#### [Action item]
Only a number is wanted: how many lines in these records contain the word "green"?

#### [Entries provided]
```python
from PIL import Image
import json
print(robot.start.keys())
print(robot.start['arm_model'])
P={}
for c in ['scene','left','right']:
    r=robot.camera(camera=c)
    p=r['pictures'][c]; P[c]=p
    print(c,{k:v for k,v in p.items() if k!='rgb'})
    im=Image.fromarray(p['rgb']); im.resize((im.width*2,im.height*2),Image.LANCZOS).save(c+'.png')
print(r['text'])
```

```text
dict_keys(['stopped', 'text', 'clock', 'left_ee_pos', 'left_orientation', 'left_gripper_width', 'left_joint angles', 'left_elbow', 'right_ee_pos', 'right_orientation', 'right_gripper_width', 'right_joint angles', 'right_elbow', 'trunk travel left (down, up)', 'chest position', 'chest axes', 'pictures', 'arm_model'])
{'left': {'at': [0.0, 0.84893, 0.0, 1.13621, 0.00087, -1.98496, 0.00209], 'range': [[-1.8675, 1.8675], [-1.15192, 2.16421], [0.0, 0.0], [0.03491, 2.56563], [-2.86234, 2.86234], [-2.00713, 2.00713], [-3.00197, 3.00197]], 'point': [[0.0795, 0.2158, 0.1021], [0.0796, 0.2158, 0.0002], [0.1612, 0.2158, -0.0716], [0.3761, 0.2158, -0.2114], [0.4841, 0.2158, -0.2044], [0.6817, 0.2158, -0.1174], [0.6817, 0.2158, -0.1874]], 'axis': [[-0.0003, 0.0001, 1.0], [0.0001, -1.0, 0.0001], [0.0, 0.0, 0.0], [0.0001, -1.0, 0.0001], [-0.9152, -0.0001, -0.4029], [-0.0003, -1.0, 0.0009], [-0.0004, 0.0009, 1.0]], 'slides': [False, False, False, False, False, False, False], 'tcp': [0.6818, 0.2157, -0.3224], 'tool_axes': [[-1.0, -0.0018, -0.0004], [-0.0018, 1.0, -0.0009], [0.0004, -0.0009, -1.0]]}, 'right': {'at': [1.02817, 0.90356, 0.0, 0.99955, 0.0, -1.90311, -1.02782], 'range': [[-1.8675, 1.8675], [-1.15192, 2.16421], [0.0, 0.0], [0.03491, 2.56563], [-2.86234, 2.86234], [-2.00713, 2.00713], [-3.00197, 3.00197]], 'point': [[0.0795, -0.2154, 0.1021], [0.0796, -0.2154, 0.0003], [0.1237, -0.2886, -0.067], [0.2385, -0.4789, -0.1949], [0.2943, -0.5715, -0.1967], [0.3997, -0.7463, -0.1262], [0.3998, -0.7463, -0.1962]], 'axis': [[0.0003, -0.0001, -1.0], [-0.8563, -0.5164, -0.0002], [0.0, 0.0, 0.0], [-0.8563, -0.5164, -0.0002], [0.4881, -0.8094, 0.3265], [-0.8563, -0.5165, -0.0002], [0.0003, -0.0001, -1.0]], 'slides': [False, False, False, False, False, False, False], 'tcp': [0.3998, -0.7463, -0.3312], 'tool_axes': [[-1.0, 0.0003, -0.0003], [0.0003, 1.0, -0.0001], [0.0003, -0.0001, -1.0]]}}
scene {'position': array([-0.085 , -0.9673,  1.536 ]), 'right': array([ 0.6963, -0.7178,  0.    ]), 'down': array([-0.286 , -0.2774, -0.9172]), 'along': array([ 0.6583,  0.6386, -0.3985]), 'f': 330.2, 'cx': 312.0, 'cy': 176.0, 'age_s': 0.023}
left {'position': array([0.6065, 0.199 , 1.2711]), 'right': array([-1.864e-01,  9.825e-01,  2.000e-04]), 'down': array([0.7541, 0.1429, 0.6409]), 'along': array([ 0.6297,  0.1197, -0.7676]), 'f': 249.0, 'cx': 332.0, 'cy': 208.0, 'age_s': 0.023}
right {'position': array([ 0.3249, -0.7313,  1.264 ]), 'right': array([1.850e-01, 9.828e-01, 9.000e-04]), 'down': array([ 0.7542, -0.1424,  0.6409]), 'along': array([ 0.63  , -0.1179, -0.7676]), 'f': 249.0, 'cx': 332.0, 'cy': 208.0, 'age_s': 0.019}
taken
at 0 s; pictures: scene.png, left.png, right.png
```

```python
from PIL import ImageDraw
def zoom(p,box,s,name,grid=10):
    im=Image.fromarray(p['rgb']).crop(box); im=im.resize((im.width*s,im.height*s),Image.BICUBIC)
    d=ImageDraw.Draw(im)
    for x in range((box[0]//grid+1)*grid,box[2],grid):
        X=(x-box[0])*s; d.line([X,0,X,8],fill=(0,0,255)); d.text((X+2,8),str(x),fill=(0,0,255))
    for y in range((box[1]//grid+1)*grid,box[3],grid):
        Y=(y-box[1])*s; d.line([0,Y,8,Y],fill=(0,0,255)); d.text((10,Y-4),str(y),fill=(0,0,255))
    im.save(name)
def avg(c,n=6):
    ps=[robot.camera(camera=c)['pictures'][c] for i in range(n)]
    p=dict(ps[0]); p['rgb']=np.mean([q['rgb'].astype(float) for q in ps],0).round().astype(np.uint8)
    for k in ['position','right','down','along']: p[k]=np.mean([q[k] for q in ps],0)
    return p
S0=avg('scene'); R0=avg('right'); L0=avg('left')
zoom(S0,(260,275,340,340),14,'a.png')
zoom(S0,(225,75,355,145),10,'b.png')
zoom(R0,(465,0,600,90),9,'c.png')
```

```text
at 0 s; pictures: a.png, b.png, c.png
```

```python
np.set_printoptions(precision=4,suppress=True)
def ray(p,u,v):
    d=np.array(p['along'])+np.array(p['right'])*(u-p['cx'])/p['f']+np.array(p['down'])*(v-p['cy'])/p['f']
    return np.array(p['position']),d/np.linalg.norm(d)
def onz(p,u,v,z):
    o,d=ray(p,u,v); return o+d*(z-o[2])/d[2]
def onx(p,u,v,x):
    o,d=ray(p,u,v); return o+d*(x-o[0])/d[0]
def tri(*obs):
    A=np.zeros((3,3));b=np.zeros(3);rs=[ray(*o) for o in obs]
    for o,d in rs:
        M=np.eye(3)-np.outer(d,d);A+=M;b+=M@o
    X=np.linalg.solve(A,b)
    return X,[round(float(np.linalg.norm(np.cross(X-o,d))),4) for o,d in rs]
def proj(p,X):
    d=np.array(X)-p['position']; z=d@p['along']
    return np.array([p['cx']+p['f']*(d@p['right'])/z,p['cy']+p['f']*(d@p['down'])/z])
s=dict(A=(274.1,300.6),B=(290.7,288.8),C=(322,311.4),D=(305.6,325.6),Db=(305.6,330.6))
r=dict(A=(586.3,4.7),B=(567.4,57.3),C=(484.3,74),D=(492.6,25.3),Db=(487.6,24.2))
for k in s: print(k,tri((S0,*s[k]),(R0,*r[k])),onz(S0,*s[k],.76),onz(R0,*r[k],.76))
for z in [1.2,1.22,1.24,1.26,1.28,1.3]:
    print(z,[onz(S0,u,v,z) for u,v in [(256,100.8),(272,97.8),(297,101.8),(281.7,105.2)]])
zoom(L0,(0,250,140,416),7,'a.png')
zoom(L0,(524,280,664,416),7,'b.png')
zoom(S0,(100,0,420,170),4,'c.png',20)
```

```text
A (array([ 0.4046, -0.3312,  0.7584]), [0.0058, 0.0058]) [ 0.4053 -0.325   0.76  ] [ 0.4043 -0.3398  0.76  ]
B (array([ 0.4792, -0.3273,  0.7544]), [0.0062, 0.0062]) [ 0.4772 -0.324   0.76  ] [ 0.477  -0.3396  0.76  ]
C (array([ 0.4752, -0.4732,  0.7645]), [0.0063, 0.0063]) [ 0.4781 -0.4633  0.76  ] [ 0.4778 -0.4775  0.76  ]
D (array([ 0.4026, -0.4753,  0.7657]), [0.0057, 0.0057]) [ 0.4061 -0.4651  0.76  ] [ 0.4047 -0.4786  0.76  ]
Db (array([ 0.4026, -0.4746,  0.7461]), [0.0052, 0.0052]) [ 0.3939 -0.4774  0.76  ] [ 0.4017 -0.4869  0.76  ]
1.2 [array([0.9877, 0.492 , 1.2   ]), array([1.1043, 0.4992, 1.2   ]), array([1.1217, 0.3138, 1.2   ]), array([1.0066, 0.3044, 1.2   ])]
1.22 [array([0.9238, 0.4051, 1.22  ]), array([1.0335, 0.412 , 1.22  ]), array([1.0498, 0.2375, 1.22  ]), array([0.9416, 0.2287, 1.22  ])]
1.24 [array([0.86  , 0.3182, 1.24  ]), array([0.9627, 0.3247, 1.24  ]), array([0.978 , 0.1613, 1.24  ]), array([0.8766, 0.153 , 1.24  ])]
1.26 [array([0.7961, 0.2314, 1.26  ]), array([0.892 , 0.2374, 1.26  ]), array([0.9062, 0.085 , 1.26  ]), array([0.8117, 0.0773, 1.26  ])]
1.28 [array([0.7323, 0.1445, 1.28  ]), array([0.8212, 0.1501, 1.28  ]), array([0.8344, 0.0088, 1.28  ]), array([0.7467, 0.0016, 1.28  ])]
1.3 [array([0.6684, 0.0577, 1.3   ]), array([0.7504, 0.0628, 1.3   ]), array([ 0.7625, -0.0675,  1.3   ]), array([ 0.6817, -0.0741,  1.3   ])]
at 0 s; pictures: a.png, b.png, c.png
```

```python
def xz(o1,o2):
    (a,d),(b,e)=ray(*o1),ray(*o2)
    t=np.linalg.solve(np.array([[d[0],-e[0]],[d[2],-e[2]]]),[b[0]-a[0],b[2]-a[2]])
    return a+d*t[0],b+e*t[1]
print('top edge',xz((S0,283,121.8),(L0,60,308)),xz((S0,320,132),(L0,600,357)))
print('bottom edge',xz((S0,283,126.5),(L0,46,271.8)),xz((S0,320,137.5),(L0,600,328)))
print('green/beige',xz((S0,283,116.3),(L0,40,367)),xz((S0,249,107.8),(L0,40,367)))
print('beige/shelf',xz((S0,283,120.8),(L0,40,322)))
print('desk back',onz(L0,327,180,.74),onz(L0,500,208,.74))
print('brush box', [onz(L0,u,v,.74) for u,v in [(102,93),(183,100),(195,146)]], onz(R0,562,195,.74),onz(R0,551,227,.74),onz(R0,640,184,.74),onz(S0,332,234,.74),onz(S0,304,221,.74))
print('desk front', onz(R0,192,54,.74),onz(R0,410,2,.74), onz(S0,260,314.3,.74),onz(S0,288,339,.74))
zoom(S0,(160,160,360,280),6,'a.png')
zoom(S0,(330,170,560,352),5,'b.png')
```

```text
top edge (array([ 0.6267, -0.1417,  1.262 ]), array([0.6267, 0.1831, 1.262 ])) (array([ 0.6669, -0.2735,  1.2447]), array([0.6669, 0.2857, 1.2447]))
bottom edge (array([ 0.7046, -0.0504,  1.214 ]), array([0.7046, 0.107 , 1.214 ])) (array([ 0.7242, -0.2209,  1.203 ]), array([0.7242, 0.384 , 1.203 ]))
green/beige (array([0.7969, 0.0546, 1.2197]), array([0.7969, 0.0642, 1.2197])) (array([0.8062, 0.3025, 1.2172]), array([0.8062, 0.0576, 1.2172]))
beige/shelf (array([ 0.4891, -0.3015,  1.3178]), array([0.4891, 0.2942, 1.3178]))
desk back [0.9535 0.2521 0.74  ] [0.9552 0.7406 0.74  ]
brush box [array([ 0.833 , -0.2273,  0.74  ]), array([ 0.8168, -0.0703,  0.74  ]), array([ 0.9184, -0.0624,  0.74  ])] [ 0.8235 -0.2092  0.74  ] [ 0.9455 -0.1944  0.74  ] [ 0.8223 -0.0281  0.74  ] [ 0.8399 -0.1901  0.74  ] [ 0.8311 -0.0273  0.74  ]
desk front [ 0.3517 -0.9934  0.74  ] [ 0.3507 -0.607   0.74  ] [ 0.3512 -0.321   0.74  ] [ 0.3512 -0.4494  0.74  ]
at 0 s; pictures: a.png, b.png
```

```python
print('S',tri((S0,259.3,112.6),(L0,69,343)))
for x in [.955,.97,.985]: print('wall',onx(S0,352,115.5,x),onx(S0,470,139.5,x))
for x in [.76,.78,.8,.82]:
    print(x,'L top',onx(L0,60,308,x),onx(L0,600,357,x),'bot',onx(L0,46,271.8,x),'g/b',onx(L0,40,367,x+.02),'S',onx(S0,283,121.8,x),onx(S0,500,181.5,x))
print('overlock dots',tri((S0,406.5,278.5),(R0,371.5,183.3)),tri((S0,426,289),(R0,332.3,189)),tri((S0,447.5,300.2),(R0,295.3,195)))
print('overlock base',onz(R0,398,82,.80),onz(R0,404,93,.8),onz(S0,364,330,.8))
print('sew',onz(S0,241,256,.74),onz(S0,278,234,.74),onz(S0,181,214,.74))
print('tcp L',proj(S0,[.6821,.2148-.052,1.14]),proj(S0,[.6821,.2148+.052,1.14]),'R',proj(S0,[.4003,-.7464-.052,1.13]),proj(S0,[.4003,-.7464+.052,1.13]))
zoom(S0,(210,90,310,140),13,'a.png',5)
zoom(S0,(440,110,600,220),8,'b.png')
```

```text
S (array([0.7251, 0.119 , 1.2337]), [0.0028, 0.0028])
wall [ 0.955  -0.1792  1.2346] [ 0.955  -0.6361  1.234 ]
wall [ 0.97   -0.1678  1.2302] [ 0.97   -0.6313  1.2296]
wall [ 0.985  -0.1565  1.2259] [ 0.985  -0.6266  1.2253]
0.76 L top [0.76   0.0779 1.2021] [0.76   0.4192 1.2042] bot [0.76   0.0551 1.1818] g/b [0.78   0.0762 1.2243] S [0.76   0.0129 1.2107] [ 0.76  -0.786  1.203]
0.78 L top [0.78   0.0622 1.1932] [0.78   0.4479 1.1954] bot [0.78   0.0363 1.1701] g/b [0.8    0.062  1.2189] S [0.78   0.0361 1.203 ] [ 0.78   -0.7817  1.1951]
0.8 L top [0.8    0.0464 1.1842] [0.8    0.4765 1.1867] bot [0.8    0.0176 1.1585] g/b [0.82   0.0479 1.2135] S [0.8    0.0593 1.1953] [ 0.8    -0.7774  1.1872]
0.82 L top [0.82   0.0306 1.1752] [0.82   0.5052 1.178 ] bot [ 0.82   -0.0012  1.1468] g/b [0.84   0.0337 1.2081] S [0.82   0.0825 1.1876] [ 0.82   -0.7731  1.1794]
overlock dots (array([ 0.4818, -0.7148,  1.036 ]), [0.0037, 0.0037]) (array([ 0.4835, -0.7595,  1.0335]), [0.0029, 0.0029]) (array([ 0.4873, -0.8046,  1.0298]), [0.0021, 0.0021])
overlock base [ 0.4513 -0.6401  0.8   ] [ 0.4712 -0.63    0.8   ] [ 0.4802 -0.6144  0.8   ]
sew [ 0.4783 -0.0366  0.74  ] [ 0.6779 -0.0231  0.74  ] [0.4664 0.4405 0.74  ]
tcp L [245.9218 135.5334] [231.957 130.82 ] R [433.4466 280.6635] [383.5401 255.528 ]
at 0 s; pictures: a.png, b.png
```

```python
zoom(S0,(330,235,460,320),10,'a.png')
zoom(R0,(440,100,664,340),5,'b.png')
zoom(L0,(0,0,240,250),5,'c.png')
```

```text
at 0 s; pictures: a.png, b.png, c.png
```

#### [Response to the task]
2